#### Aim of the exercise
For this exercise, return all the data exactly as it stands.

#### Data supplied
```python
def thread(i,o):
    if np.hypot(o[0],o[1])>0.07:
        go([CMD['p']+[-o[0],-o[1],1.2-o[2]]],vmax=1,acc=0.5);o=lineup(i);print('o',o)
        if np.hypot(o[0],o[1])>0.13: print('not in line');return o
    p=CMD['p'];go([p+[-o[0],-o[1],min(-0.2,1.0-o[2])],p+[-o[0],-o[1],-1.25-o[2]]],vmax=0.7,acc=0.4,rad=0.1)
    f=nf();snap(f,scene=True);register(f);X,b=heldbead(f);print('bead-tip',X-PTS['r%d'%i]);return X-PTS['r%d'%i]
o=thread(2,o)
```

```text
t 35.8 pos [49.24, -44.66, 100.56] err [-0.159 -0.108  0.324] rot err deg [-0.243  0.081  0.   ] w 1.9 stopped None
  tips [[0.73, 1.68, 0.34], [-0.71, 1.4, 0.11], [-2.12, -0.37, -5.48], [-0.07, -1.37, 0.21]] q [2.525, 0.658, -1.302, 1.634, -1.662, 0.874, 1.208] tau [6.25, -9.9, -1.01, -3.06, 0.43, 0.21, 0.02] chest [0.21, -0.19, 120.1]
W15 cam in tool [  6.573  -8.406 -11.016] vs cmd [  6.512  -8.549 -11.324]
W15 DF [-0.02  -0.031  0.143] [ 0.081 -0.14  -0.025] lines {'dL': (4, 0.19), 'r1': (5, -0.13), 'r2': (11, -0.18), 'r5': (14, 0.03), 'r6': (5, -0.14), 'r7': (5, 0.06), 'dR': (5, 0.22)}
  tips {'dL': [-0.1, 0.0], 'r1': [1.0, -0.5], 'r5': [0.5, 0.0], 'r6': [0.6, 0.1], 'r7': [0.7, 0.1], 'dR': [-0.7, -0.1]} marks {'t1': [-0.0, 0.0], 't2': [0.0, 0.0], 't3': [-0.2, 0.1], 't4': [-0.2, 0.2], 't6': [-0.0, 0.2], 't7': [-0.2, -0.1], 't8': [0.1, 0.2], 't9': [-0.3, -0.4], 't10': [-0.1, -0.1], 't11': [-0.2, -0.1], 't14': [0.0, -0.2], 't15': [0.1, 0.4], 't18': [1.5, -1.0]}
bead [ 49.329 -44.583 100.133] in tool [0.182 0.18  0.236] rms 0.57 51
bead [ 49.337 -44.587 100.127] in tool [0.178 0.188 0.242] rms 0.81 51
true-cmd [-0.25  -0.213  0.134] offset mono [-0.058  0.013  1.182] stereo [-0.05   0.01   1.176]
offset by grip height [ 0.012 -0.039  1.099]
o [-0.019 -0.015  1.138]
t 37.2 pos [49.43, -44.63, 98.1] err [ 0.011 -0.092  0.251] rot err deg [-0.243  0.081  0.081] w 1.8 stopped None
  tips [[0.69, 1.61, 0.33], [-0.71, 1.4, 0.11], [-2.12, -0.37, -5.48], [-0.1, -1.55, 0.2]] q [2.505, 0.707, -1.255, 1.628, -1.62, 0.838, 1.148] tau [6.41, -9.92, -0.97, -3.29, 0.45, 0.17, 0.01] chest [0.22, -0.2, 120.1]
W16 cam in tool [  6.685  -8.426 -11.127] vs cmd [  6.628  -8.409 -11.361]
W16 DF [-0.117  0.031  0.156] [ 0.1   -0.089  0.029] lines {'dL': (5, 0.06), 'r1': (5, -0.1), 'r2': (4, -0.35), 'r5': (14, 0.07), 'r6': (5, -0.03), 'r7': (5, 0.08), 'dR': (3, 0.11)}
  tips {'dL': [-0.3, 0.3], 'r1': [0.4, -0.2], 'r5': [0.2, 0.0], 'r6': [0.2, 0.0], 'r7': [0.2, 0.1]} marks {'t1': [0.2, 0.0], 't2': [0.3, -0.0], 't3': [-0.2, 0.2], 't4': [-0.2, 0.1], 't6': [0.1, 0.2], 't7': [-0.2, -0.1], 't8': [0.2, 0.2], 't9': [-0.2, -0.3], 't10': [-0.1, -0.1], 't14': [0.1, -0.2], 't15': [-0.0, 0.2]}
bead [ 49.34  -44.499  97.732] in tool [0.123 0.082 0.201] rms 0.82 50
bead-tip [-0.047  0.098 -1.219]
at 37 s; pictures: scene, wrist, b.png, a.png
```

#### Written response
```python
def thread(i,o):
    if np.hypot(o[0],o[1])>0.07:
        go([CMD['p']+[-o[0],-o[1],1.2-o[2]]],vmax=1,acc=0.5);o=lineup(i);print('o',o)
        if np.hypot(o[0],o[1])>0.13: print('not in line');return o
    p=CMD['p'];go([p+[-o[0],-o[1],min(-0.2,1.0-o[2])],p+[-o[0],-o[1],-1.25-o[2]]],vmax=0.7,acc=0.4,rad=0.1)
    f=nf();snap(f,scene=True);register(f);X,b=heldbead(f);print('bead-tip',X-PTS['r%d'%i]);return X-PTS['r%d'%i]
o=thread(2,o)
```

```text
t 35.8 pos [49.24, -44.66, 100.56] err [-0.159 -0.108  0.324] rot err deg [-0.243  0.081  0.   ] w 1.9 stopped None
  tips [[0.73, 1.68, 0.34], [-0.71, 1.4, 0.11], [-2.12, -0.37, -5.48], [-0.07, -1.37, 0.21]] q [2.525, 0.658, -1.302, 1.634, -1.662, 0.874, 1.208] tau [6.25, -9.9, -1.01, -3.06, 0.43, 0.21, 0.02] chest [0.21, -0.19, 120.1]
W15 cam in tool [  6.573  -8.406 -11.016] vs cmd [  6.512  -8.549 -11.324]
W15 DF [-0.02  -0.031  0.143] [ 0.081 -0.14  -0.025] lines {'dL': (4, 0.19), 'r1': (5, -0.13), 'r2': (11, -0.18), 'r5': (14, 0.03), 'r6': (5, -0.14), 'r7': (5, 0.06), 'dR': (5, 0.22)}
  tips {'dL': [-0.1, 0.0], 'r1': [1.0, -0.5], 'r5': [0.5, 0.0], 'r6': [0.6, 0.1], 'r7': [0.7, 0.1], 'dR': [-0.7, -0.1]} marks {'t1': [-0.0, 0.0], 't2': [0.0, 0.0], 't3': [-0.2, 0.1], 't4': [-0.2, 0.2], 't6': [-0.0, 0.2], 't7': [-0.2, -0.1], 't8': [0.1, 0.2], 't9': [-0.3, -0.4], 't10': [-0.1, -0.1], 't11': [-0.2, -0.1], 't14': [0.0, -0.2], 't15': [0.1, 0.4], 't18': [1.5, -1.0]}
bead [ 49.329 -44.583 100.133] in tool [0.182 0.18  0.236] rms 0.57 51
bead [ 49.337 -44.587 100.127] in tool [0.178 0.188 0.242] rms 0.81 51
true-cmd [-0.25  -0.213  0.134] offset mono [-0.058  0.013  1.182] stereo [-0.05   0.01   1.176]
offset by grip height [ 0.012 -0.039  1.099]
o [-0.019 -0.015  1.138]
t 37.2 pos [49.43, -44.63, 98.1] err [ 0.011 -0.092  0.251] rot err deg [-0.243  0.081  0.081] w 1.8 stopped None
  tips [[0.69, 1.61, 0.33], [-0.71, 1.4, 0.11], [-2.12, -0.37, -5.48], [-0.1, -1.55, 0.2]] q [2.505, 0.707, -1.255, 1.628, -1.62, 0.838, 1.148] tau [6.41, -9.92, -0.97, -3.29, 0.45, 0.17, 0.01] chest [0.22, -0.2, 120.1]
W16 cam in tool [  6.685  -8.426 -11.127] vs cmd [  6.628  -8.409 -11.361]
W16 DF [-0.117  0.031  0.156] [ 0.1   -0.089  0.029] lines {'dL': (5, 0.06), 'r1': (5, -0.1), 'r2': (4, -0.35), 'r5': (14, 0.07), 'r6': (5, -0.03), 'r7': (5, 0.08), 'dR': (3, 0.11)}
  tips {'dL': [-0.3, 0.3], 'r1': [0.4, -0.2], 'r5': [0.2, 0.0], 'r6': [0.2, 0.0], 'r7': [0.2, 0.1]} marks {'t1': [0.2, 0.0], 't2': [0.3, -0.0], 't3': [-0.2, 0.2], 't4': [-0.2, 0.1], 't6': [0.1, 0.2], 't7': [-0.2, -0.1], 't8': [0.2, 0.2], 't9': [-0.2, -0.3], 't10': [-0.1, -0.1], 't14': [0.1, -0.2], 't15': [-0.0, 0.2]}
bead [ 49.34  -44.499  97.732] in tool [0.123 0.082 0.201] rms 0.82 50
bead-tip [-0.047  0.098 -1.219]
at 37 s; pictures: scene, wrist, b.png, a.png
```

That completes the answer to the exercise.